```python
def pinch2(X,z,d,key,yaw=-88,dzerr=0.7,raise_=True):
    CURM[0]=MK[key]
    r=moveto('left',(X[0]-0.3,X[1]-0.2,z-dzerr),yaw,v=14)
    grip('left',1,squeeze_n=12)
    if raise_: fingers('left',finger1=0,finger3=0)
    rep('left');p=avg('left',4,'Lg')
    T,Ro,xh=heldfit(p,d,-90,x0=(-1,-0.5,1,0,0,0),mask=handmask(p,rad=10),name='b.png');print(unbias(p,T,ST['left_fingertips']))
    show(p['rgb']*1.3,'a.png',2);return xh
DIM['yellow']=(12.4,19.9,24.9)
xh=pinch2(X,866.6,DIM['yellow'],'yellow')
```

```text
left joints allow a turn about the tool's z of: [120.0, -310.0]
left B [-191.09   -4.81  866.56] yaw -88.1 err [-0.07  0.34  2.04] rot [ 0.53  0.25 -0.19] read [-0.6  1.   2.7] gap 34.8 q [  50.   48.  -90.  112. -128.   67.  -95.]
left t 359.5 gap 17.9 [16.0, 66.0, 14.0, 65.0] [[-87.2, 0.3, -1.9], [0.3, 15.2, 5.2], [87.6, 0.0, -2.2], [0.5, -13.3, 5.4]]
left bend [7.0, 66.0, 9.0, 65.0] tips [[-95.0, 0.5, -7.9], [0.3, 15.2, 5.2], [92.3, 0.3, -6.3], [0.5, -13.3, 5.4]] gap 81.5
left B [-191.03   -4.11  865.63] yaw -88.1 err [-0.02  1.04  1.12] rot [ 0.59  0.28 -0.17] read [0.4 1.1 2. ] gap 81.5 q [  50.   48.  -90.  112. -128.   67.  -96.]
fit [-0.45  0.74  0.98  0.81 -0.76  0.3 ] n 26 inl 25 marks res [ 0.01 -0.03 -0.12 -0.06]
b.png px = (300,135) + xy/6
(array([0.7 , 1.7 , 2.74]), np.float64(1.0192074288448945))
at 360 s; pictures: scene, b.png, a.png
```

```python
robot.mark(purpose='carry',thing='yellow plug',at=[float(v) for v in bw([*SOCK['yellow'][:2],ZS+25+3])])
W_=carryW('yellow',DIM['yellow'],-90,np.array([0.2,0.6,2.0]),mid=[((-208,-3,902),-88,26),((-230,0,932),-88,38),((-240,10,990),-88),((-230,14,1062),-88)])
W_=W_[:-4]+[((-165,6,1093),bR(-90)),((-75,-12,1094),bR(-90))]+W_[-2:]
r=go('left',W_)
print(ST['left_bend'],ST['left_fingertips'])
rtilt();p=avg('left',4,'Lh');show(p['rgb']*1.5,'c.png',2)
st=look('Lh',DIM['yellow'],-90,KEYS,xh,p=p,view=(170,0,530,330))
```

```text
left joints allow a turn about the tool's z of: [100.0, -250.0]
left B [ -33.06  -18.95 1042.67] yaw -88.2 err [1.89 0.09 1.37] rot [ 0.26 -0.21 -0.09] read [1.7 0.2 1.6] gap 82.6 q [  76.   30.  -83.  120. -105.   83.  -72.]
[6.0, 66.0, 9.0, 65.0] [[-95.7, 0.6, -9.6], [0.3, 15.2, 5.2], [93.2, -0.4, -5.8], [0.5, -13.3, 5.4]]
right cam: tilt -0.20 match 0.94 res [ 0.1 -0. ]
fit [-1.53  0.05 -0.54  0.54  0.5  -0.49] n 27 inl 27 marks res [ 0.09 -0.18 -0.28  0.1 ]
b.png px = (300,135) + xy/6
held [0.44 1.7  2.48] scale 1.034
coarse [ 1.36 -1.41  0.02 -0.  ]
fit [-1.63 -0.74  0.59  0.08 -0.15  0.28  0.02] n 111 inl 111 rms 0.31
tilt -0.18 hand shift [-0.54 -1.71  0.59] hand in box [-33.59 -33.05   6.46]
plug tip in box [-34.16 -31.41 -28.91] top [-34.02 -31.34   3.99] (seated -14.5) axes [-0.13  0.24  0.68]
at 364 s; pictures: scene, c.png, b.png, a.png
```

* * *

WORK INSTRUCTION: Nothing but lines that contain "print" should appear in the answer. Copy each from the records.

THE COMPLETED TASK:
    T,Ro,xh=heldfit(p,d,-90,x0=(-1,-0.5,1,0,0,0),mask=handmask(p,rad=10),name='b.png');print(unbias(p,T,ST['left_fingertips']))
print(ST['left_bend'],ST['left_fingertips'])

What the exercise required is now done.